We consider the following problem: given the weights of two models, can we test whether they were trained independently -- i.e., from independent random initializations? We consider two settings: constrained and unconstrained. In the constrained setting, we make assumptions about model architecture and training and propose a family of statistical tests that yield exact p-values with respect to the null hypothesis that the models are trained from independent random initializations. These p-values are valid regardless of the composition of either model's training data; we compute them by simulating exchangeable copies of each model under our assumptions and comparing various similarity measures of weights and activations between the original two models versus these copies. We report the p-values from these tests on pairs of 21 open-weight models (210 total pairs) and correctly identify all pairs of non-independent models. Our tests remain effective even if one model was fine-tuned for many tokens. In the unconstrained setting, where we make no assumptions about training procedures, can change model architecture, and allow for adversarial evasion attacks, the previous tests no longer work. Instead, we propose a new test which matches hidden activations between two models, and which is robust to adversarial transformations and to changes in model architecture.
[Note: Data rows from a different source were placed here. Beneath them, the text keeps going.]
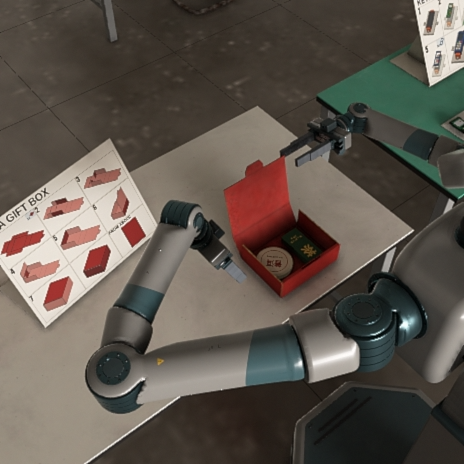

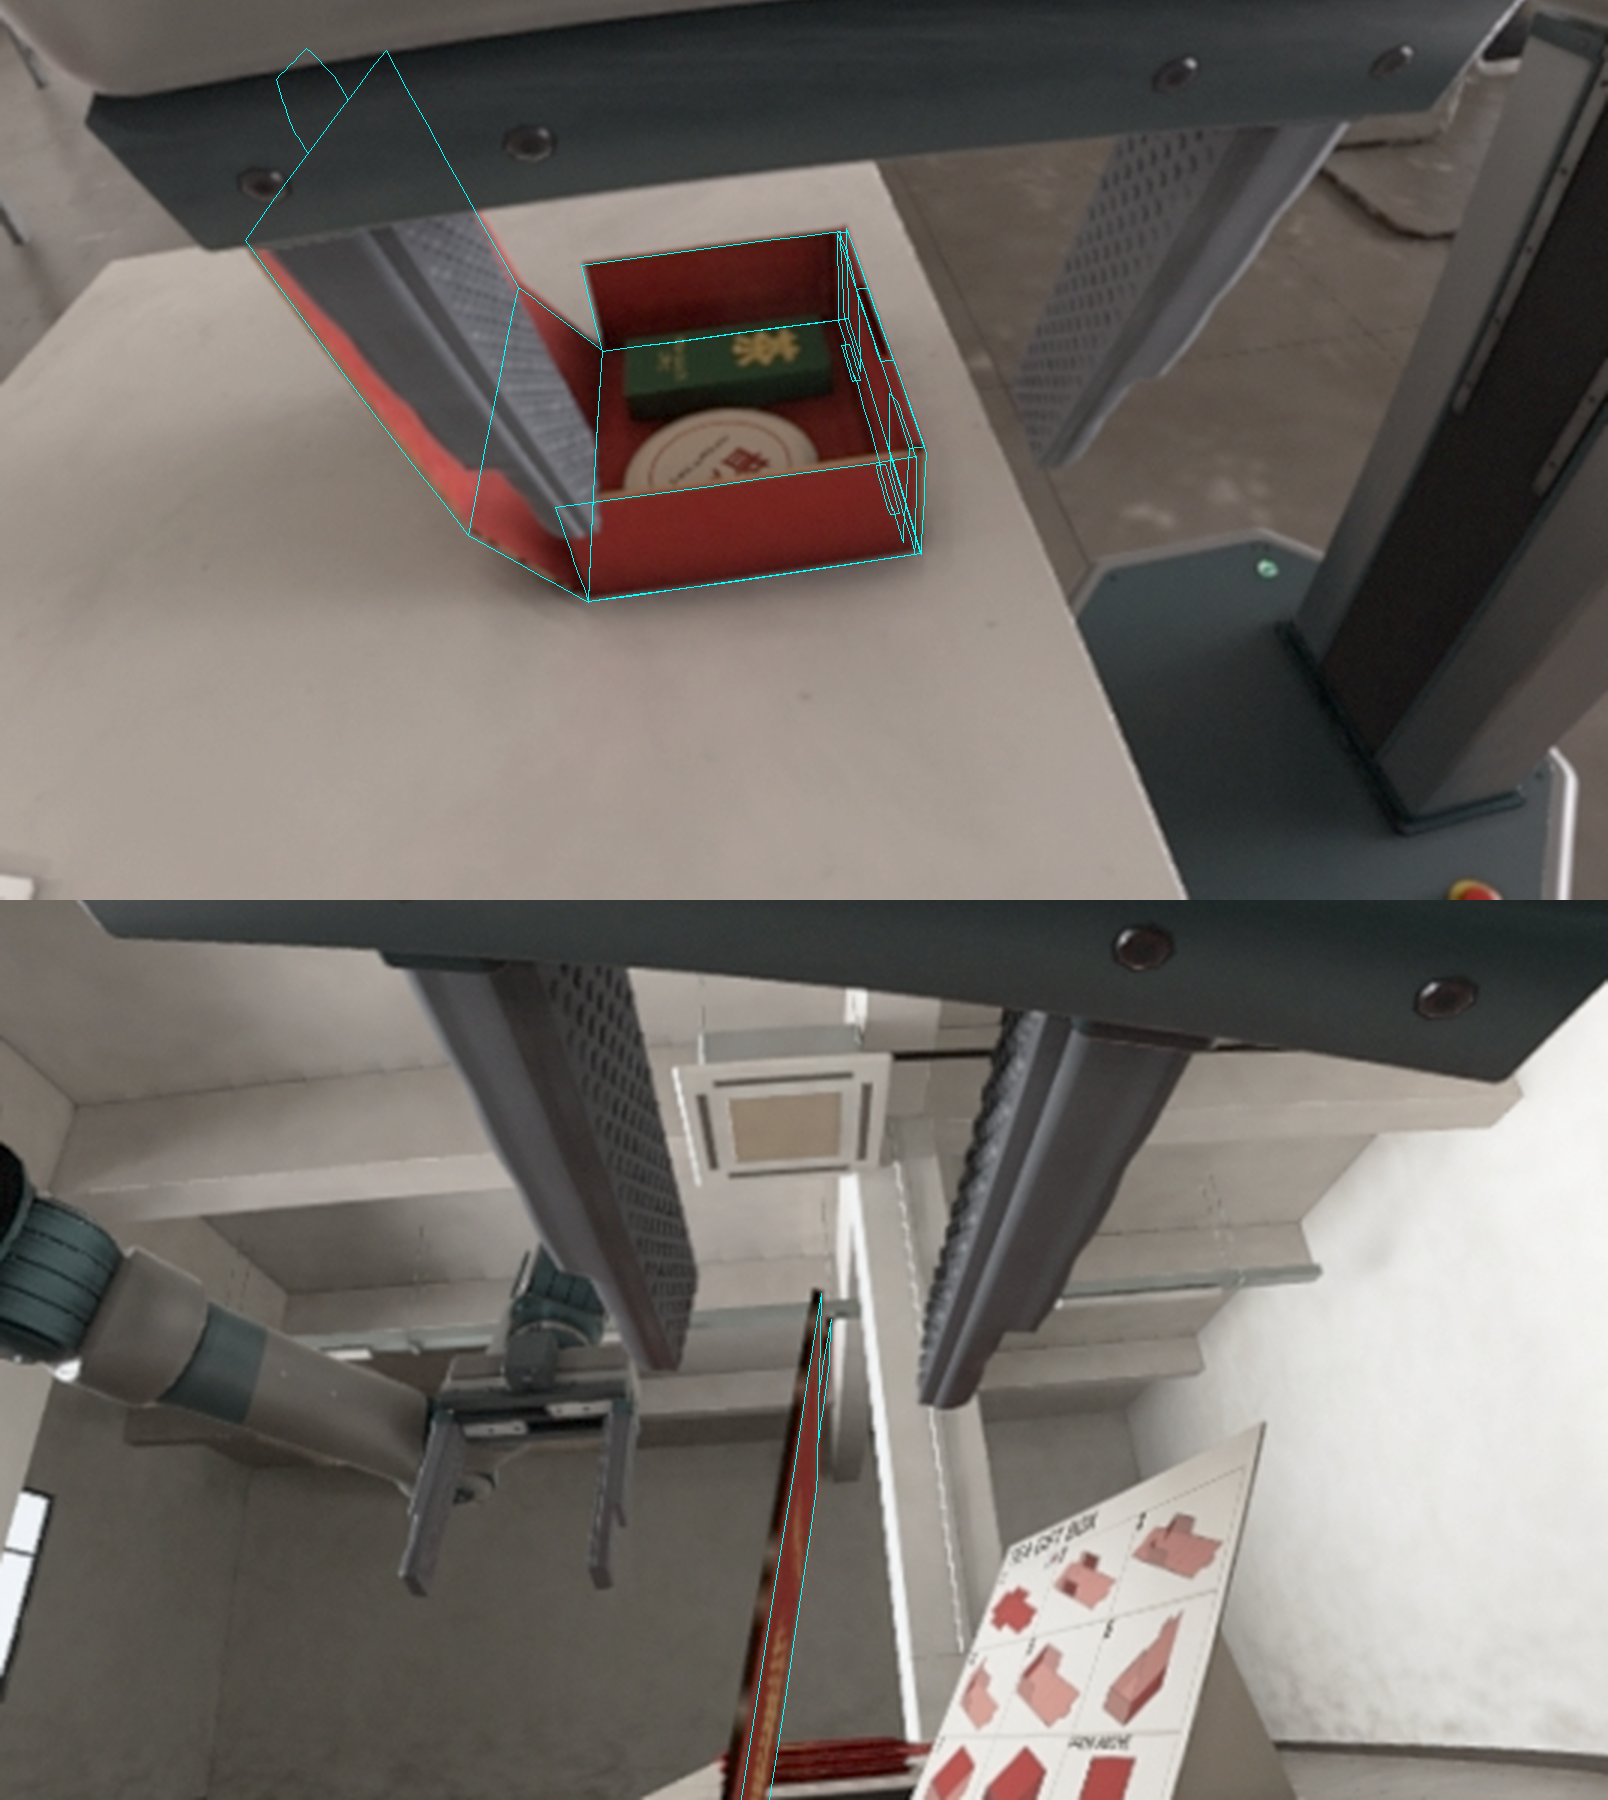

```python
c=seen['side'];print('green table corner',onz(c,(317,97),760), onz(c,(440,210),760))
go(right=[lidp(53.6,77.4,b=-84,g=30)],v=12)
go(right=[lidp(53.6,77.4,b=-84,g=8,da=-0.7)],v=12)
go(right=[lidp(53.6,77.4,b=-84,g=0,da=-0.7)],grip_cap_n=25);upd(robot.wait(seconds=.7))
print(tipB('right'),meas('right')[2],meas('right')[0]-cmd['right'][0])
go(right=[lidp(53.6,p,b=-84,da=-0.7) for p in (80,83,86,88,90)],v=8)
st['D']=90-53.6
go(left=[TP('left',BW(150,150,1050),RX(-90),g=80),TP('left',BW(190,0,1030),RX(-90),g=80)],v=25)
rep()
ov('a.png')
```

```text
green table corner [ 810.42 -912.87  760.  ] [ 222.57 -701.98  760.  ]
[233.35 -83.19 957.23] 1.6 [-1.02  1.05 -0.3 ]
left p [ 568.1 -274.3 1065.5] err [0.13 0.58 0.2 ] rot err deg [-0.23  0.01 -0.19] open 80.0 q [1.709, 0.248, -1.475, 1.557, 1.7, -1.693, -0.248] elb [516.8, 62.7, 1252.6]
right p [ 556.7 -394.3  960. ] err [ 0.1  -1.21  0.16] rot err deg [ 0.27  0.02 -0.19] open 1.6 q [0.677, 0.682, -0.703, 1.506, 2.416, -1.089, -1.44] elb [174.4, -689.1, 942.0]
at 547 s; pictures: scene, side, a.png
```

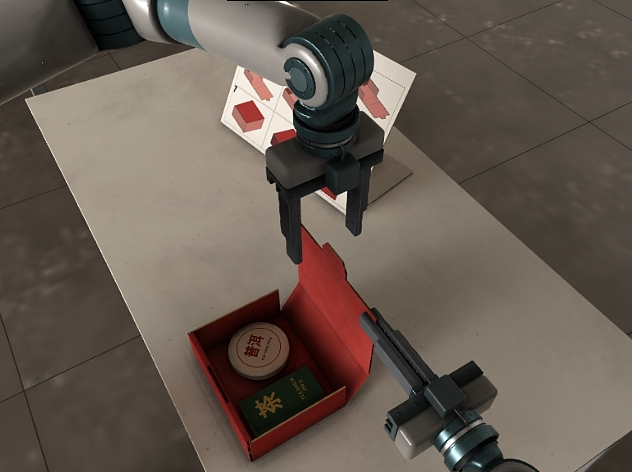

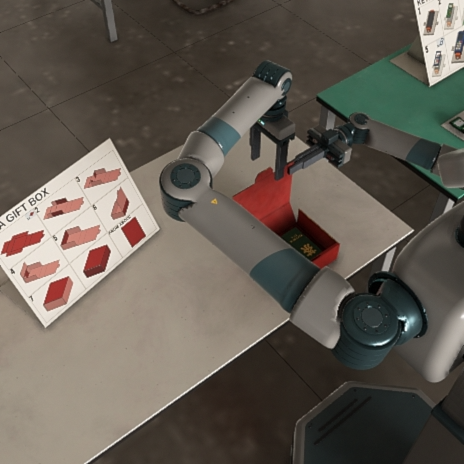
The test can also do localized testing: identifying specific non-independent components of models. Though we no longer obtain exact p-values from this, empirically we find it behaves as one and reliably identifies non-independent models. Notably, we can use the test to identify specific parts of one model that are derived from another (e.g., how Llama 3.1-8B was pruned to initialize Llama 3.2-3B, or shared layers between Mistral-7B and StripedHyena-7B), and it is even robust to retraining individual layers of either model from scratch.